Viivi Luik es una de las autoras más importantes y reconocidas de la literatura estonia contemporánea. Su trayectoria literaria comenzó a mediados de los años sesenta, cuando publicó sus poemas en la conocida revista literaria estonia Looming, cuando tenía dieciocho. Su novela más conocida, La séptima primavera de la paz (obra traducida al español) se publicó en 1985 y fue un gran éxito desde su publicación. Se trata de una maravillosa historia sobre la generación de la posguerra durante la ocupación en Estonia. Otra obra destacada es El teatro de sombras, que refleja las experiencias vitales de la escritora durante su estancia en Roma. En este texto describe encuentros memorables con personas que conoció y se presentaron en su vida por diversas razones. Por otra parte, los ensayos de la autora también son extraordinarios. En 2024, la editorial Ilmamaa publicó los ensayos titulados Pühaduse purunemine (Rompiendo con lo santo) en su serie Eesti mõttelugu (Historias del pensamiento estonio).

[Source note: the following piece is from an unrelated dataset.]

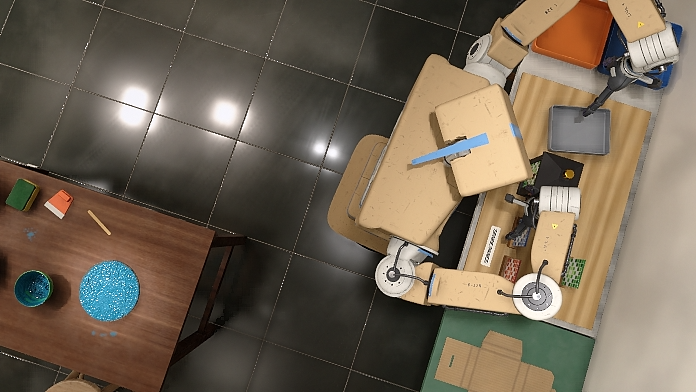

Aún permanece vívido en mi mente un fragmento del texto, la parte en la que el escultor Lion le explica a su modelo que, cuando un artista crea una escultura en piedra, tiene la difícil tarea de crear la escultura en materia muerta a partir de un cuerpo vivo, y es ahí donde su sombra debe cobrar vida. Entonces, hay tres elementos: el cuerpo que está vivo, la piedra sin vida y la sombra que cobrará vida una vez que la piedra adopte la forma deseada del cuerpo, y esa es la magia que el artista debe lograr. Esa es la meta final de un artista. Mientras leía esta novela entrañable, algo me hizo recordar el estilo narrativo de Jon Fosse, el escritor noruego que escribió Septología. Su novela está escrita en siete partes y cuenta la historia de un pintor ermitaño que vive en los fiordos. Para él un cuadro no está terminado sino hasta que deja de ver en su cabeza las imágenes de lo que debe pintar. Pinta para liberarse de esas imágenes. Para saber si un cuadro es bueno, en términos artísticos, hay que ser capaz de notar, de hallar una cierta luz, una especie de oscuridad brillante, una luz invisible que habla en silencio y que dice la verdad, es decir, cuando la imagen pintada cobra vida, al igual que para Lion, cuando las sombras de sus esculturas cobran vida. Esa es precisamente, supongo, la esencia de la creación de la belleza en el arte: dar vida a algo que no la tiene.
Los temas principales de la narración giran en torno a la búsqueda del sentido de la vida y la identidad en un mundo de opresión, el deseo de recuperar la libertad, la fuerza de la memoria y las raíces y la apreciación de la belleza en todas sus formas. Todas estas son temáticas universales, eternas y relevantes para la naturaleza humana. La belleza de la historia es una novela corta sobre lo frágil que es la vida, lo difícil que es encontrar la libertad en el arte para los artistas bajo un régimen político opresor y sobre cómo la belleza persiste a pesar de todo.
A veces, el poder evocador de las descripciones vívidas se transforma en algo nostálgico, algo olvidado, tal vez, y aunque mi pasado personal o el de mi pueblo no tiene nada que ver con el de V. Luik, ni con el pasado de los países bálticos, de alguna manera esta novela me hizo sentir que nosotros, los latinoamericanos, y los estonios compartimos tragedias históricas en las que fue posible vislumbrar lo terrible, pero también lo bello; ese pasado que algunas personas decidieron ignorar, otras prefirieron olvidar, pero también el pasado que otras quisieron recordar con belleza aterradora. Concluyo este texto, citando las palabras del escritor estadounidense Paul Auster: «Un libro no acabará con la guerra ni alimentará a cien personas, pero puede alimentar las mentes y, a veces, transformarlas».